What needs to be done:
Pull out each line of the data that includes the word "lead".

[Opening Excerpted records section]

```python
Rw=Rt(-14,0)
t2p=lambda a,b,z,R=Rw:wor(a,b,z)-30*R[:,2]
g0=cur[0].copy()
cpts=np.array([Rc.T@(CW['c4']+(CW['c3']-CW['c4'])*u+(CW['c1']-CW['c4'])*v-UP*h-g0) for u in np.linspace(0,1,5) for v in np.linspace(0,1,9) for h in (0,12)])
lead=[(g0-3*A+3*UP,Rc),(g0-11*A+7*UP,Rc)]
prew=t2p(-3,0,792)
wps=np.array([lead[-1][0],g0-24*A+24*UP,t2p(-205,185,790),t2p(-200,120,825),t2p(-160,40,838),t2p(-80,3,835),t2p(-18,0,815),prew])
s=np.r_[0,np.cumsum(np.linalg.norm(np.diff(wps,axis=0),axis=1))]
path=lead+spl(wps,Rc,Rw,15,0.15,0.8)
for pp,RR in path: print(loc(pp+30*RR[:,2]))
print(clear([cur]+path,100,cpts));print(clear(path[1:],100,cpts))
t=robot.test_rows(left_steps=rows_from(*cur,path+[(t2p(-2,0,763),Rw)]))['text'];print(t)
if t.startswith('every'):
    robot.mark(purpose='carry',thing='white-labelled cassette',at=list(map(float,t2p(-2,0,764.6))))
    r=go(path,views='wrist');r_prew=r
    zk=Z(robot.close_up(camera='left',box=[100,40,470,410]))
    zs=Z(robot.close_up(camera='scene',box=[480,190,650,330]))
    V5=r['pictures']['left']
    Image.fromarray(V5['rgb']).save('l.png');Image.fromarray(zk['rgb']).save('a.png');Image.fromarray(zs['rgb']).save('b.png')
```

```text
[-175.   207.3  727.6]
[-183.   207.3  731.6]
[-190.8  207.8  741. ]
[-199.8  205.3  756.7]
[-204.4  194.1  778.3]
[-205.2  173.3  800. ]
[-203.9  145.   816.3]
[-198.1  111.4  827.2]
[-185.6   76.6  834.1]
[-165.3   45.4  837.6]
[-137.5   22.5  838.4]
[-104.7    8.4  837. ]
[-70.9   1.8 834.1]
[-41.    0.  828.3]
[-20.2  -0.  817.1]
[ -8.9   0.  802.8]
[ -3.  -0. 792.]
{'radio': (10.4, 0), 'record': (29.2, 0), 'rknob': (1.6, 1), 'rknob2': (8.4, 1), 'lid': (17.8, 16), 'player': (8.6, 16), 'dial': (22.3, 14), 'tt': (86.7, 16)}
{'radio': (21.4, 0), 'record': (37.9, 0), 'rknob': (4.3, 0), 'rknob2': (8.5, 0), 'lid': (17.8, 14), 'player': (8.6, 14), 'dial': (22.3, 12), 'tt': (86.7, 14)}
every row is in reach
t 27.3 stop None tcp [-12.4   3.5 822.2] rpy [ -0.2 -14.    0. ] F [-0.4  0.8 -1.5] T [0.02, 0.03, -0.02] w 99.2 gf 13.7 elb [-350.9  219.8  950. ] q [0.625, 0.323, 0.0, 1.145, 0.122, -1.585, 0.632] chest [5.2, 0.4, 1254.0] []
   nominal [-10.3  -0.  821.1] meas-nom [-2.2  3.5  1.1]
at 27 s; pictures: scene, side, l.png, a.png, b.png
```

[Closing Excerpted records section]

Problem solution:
lead=[(g0-3*A+3*UP,Rc),(g0-11*A+7*UP,Rc)]
wps=np.array([lead[-1][0],g0-24*A+24*UP,t2p(-205,185,790),t2p(-200,120,825),t2p(-160,40,838),t2p(-80,3,835),t2p(-18,0,815),prew])
path=lead+spl(wps,Rc,Rw,15,0.15,0.8)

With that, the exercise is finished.